行人绿灯的倒数还剩八秒,人行道上依旧有几个人在走,西装男小跑了两步,薄薄的西裤随着他跑动的姿势发生形状上的变化,勾勒出他那强健的、匀称的肌肉,鼓鼓的,翘翘的臀部,像一头公牛的后臀,充满了力量。
一起过马路的几个女人被他的样貌吸引住了,把头凑在一起窃窃私语,可是就在她们回头观望的刹那间,一辆失控的公交车直直地冲向人行道,毫无减速的痕迹,把西装男和几个女人一起压在车下。
公交车的司机不知怎么了,像是撞了邪,驾驶着公交车前进又倒退,把车底下的几个人碾得稀巴烂,牢牢地粘在地面上,抠都抠不下来......
“叮,二十四层,到了。”
电梯播报的声音打断了邹禹的幻想,他有些不满,总觉得这些人被公交车碾烂还不够痛快,他正准备想出更离奇,更痛苦的死法。

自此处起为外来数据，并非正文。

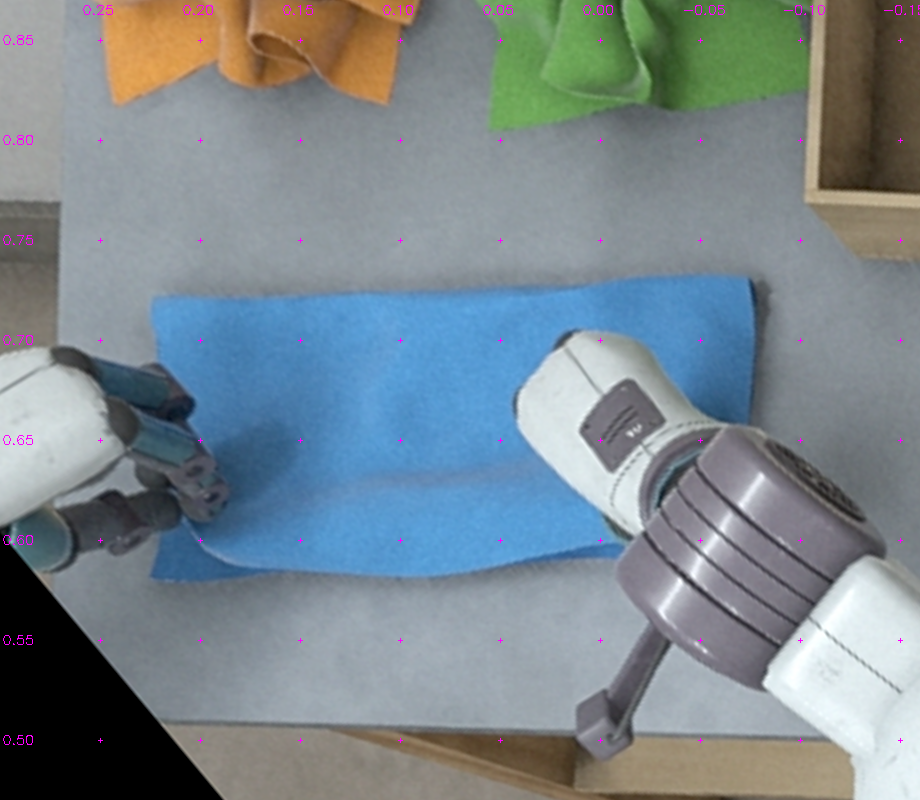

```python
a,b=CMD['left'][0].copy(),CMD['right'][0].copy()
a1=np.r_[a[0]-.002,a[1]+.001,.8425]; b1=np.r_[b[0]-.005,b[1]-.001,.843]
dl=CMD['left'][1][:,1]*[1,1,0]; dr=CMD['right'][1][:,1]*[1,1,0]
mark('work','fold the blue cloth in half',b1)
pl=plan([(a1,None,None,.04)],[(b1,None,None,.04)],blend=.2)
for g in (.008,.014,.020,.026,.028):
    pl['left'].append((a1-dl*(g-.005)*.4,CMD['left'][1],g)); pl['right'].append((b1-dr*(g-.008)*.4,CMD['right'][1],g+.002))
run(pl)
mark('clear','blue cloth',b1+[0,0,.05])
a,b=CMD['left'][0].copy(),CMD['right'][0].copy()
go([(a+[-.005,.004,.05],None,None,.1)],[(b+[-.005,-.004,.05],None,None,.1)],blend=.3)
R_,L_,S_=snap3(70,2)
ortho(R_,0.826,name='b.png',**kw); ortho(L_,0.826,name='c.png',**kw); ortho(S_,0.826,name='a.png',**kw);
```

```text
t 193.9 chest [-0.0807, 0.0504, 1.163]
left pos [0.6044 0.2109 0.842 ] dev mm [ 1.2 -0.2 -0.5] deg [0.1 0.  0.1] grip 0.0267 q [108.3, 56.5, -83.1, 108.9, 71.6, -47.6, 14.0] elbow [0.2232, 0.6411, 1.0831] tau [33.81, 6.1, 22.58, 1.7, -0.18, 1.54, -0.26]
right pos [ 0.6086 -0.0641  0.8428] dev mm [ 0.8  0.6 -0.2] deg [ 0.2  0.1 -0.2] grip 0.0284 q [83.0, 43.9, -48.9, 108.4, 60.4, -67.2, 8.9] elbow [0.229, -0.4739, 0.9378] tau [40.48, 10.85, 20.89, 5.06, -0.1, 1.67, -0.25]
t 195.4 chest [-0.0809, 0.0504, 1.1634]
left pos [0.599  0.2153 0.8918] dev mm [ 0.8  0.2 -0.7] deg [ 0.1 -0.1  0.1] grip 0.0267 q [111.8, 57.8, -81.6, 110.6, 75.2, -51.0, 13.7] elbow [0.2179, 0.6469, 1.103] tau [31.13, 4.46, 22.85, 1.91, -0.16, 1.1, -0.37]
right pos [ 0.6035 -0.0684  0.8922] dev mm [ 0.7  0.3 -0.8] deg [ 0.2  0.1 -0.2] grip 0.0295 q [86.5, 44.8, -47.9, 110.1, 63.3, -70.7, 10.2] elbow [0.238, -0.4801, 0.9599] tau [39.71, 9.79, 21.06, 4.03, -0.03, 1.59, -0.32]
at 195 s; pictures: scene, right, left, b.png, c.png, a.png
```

今天的他依旧穿着黑色的夹克外套,背着一个深灰色的包,这个包从高中时代就一直背着,包包的四角磨得毛绒绒,露出主要的几根机织线,看起来坚持不了多久就要彻底破掉一个大洞了。
他低着头,和几个女孩一起走出电梯,女孩们本能地回头看了几眼,当身后有男性出现时,女生心中就会亮起红灯,本能地开始戒备。而这种戒备的目光让邹禹感到浑身发热,他的脖子很快就变红了,最后蔓延到了脸上。手心也开始渗汗出来。
他不知如何应对,情急之下,他粗暴地从几个女孩旁边挤过去,走到她们的前面。
“靠,什么傻屌”,被挤开的女孩抱怨了一句,邹禹没听到,他走得很快,边走边瞄门牌号,一直走到2415号房间门口,才停下来。
左右和对面的房间门上要么贴着可爱的过年装饰物,贴的时间长了翘起了边;要么在门两边挂着红色挂件,中间有个小小的福字;要么地上有地垫,几乎都是卡通的;还有一户门口扔了两双脏兮兮的篮球鞋。
只有2415什么装饰也没有。
这是廖彬彬住的地方。
邹禹站在门口,足足站了十几分钟,几次想敲门,最后关头还是放弃了。他把脸贴在门上,听屋里的动静。